Why Is Vitamin C Not Included in COVID-19 Treatment Guidelines?

Dawn O'Shea

November 02, 2021

Why is the use of vitamin C not included in clinical guidelines on the treatment of COVID-19 when there is a considerable body of evidence supporting the benefits of this cheap, simple supplement? That is the question being posed by members of the expert group, VitaminC4Covid.

A paper published in the journal Life presents a review of 12 vitamin C studies, carried out by the group, includes five randomised controlled trials and seven retrospective cohort studies, which suggest that vitamin C can help prevent COVID-19 and, if taken once infected, can also reduce symptoms and duration of illness.

The studies show that patients with COVID-19 have depleted vitamin C levels, often to the level found in scurvy.

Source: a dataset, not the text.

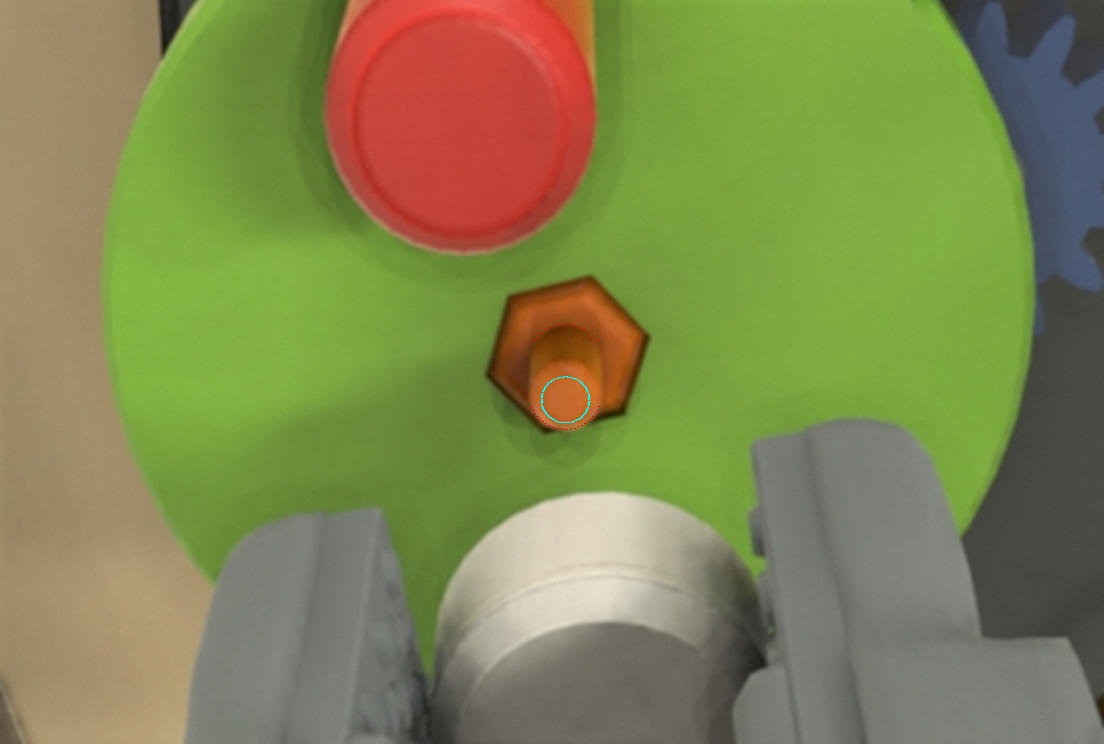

Plasma concentrations of vitamin C were reported to be very low in 70-80 per cent of patients.

Doses of 8 grams of oral vitamin C per day have been shown to increase the rate of recovery from symptomatic infection by 70 per cent. For more critically ill patients, trials using doses of 6-24g a day intravenously have shown positive benefits in terms of increased survival, and reduced hospital stay, improved oxygenation or reduced inflammation.

No adverse event has been reported in any published vitamin C clinical trials in COVID-19 patients.

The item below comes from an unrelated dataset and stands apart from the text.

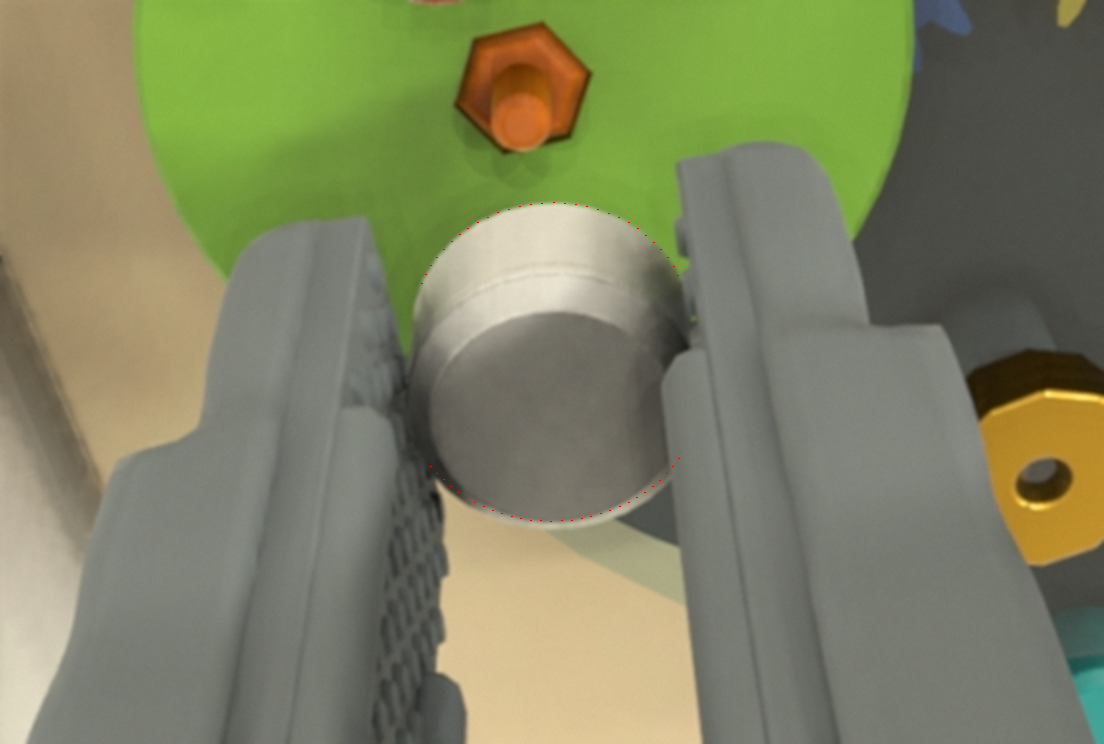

VitaminC4Covid member, Dr Marcela Vizcaychipi from the Faculty of Medicine at London’s Imperial College and head of research in intensive care medicine at the Chelsea & Westminster Hospital, has been giving patients with and without COVID-19 being treated in the hospital’s ICU up to 6 grams of vitamin C intravenously. The dosage is dependent on the severity of disease and the amount needed to correct deficiency, as indicated by vitamin C urine sticks.

Based on the clinical evidence, she says: “Vitamin C is certainly one of multiple factors that contributes to better outcomes and speed of recovery. It should be standard practice. We have not had any safety issues at all.”

For over a year now, the VitaminC4covid team has been calling on the government to carry out a proper review of the evidence for vitamin C, in order to inform the public and medical profession. Such a review has not taken place, despite assurances. NICE confirmed that neither NICE nor the multi-agency RAPID C-19 (Research to access pathway for investigational drugs for COVID-19) have undertaken a review of vitamin C for COVID-19 since September 2020.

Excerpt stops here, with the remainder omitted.